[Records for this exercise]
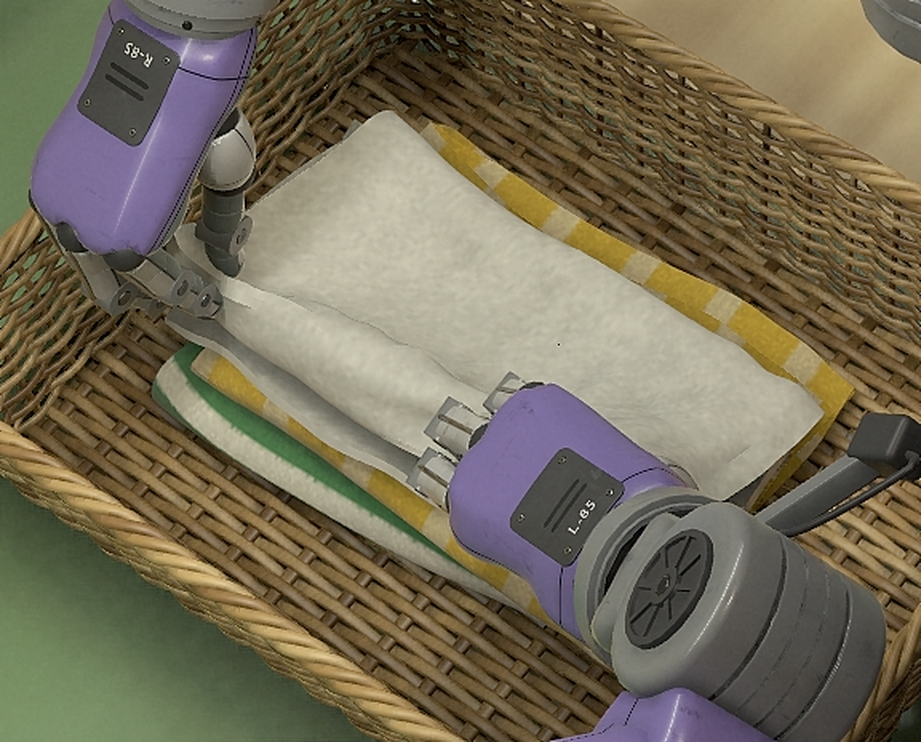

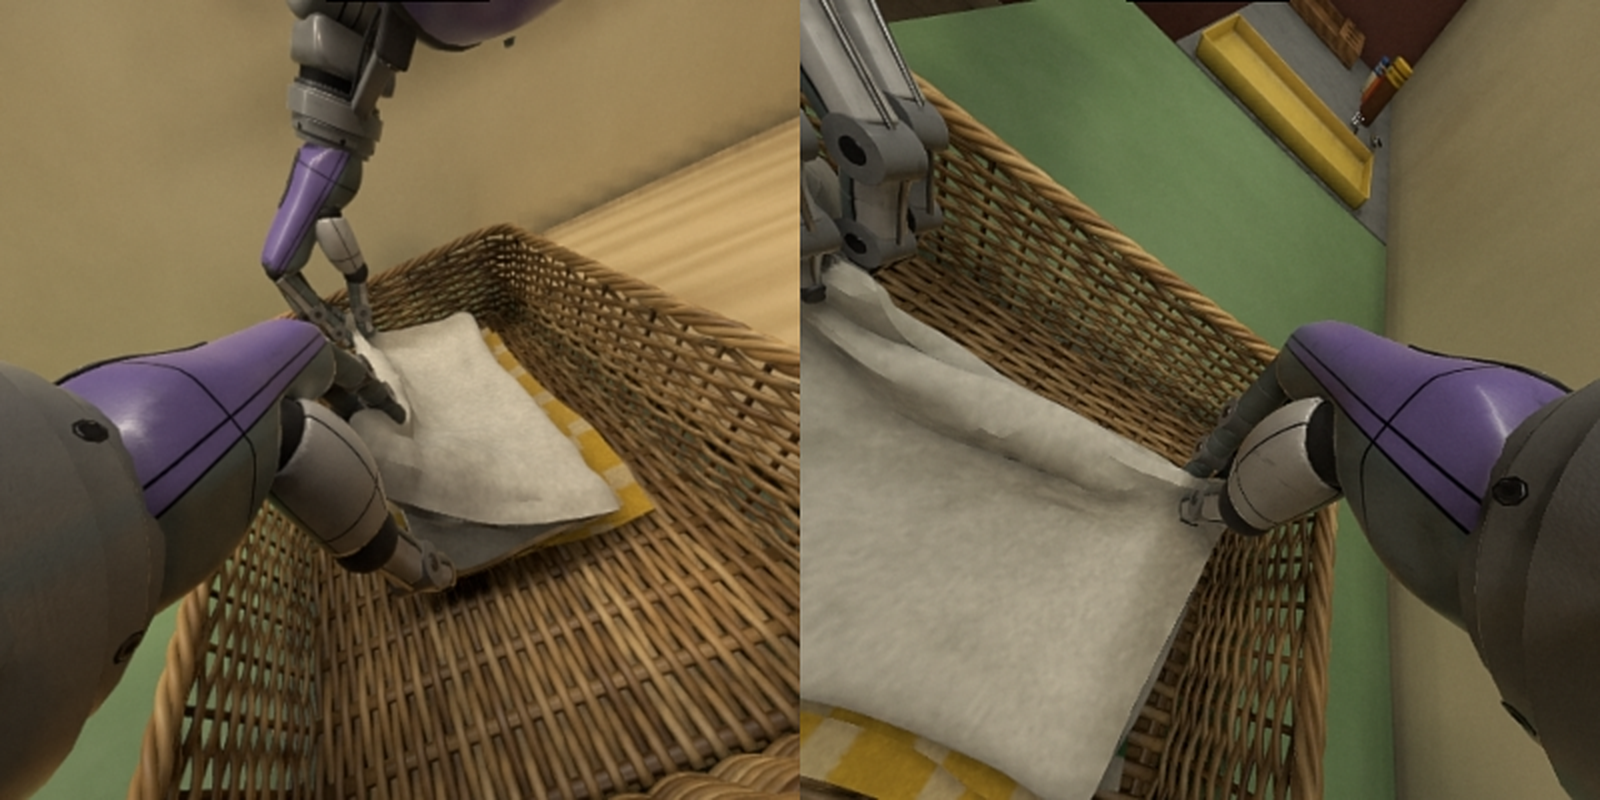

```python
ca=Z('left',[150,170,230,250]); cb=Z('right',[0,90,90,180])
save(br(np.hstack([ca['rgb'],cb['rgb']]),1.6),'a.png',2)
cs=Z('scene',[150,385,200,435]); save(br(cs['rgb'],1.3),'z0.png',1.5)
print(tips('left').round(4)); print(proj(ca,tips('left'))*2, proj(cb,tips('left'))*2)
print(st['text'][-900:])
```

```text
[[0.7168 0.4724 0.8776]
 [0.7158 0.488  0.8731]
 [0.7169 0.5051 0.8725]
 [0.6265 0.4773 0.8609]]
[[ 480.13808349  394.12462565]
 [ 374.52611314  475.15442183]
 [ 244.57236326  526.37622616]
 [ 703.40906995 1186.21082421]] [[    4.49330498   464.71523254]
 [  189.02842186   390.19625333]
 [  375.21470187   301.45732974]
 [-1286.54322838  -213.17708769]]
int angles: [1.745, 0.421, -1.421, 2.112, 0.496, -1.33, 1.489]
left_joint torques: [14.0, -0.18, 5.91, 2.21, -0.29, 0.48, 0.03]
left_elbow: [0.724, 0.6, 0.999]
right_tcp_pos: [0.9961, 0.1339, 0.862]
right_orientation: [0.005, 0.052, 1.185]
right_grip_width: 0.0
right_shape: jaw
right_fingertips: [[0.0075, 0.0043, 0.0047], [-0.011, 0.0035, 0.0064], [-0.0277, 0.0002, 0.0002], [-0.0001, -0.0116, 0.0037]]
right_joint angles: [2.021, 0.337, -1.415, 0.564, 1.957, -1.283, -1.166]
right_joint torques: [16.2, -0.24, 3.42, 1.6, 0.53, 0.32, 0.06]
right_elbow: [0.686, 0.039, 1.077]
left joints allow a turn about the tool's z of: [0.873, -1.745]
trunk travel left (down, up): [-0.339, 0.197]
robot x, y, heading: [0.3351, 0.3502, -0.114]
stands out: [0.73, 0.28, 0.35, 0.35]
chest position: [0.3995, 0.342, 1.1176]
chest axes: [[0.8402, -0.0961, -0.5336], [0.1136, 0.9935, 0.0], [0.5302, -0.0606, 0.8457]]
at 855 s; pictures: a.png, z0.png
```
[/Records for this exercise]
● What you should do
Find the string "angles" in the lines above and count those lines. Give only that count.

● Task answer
2